The indicator is closely watched by the European Central Bank to decide new increases in interest rates, which are meant to curb consumer demand and cool down prices.

Core inflation has never been this high since the introduction of the euro.

Looking at the broader picture, annual inflation across the eurozone stood at 6.9% by the end of March, a steep decrease from the 8.5% rate registered in February, according to the flash estimate released by Eurostat on Friday morning.

“Inflation sharply down in the eurozone. Good news!” said Paolo Gentiloni, the European Commissioner for the economy. “But core inflation remains high, driven by food and services.”

Renewable energy gets a boost

In some positive news for the continent, EU member states and members of the European Parliament reached an agreement on Thursday to double the production of renewables across the bloc by the end of the decade.

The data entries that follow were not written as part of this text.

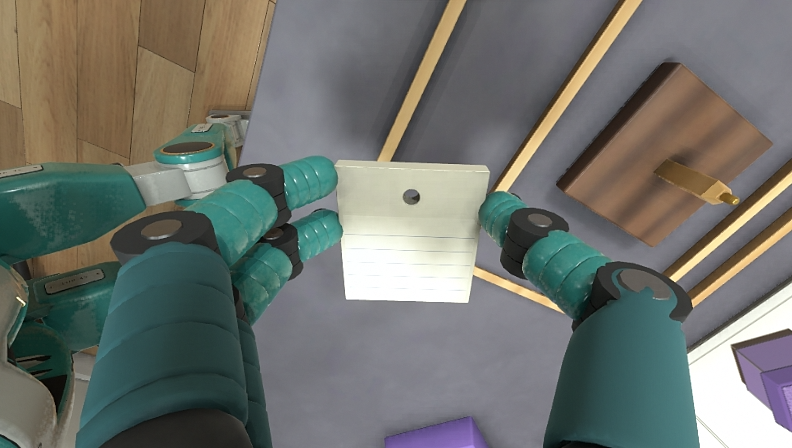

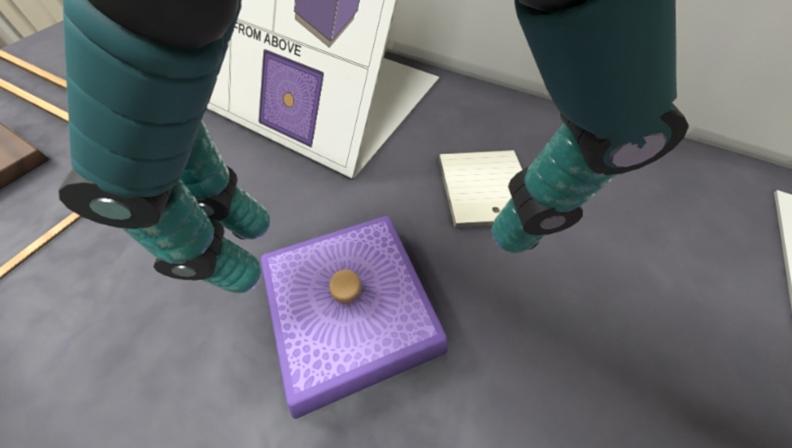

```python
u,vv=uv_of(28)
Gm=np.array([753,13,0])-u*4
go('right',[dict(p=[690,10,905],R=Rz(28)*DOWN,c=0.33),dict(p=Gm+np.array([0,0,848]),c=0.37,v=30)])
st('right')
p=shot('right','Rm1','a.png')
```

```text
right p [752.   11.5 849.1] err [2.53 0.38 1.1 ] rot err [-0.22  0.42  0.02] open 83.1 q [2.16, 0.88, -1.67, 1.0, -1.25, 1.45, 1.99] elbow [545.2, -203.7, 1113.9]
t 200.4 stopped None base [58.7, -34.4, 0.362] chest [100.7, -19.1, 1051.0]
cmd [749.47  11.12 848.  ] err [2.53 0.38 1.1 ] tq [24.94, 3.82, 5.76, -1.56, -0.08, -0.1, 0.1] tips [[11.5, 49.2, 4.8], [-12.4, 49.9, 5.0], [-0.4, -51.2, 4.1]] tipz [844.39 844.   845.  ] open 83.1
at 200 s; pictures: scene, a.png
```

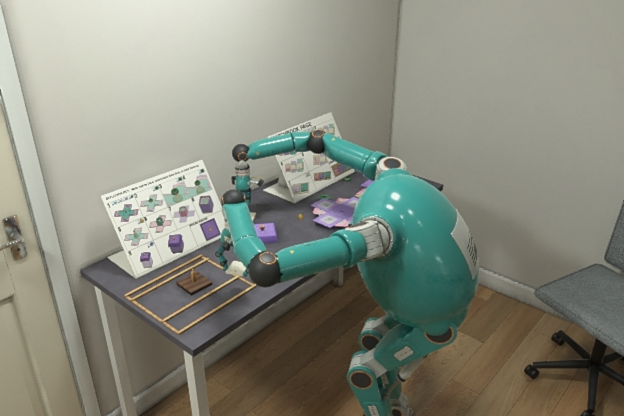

Under the provisional deal, the share of renewable energy in the EU’s overall consumption will need to be 42.5% by 2030 with an additional “aspirational” 2.5% top-up in a bid to reach 45%.

In 2021, renewable energy represented 21.8 % of energy consumed in the EU, according to Eurostat.

The new binding target set in the Renewable Energy Directive is below the 45% asked by MEPs but above member states’ preferred 40% and ups the current target in vigour by just over 10 percentage points.

The new rules, which are part of the Fit for 55 package presented in summer 2021 to speed up the energy transition and slash EU emissions by 55% by 2030, now have to be formally approved by member states and by the entire European Parliament.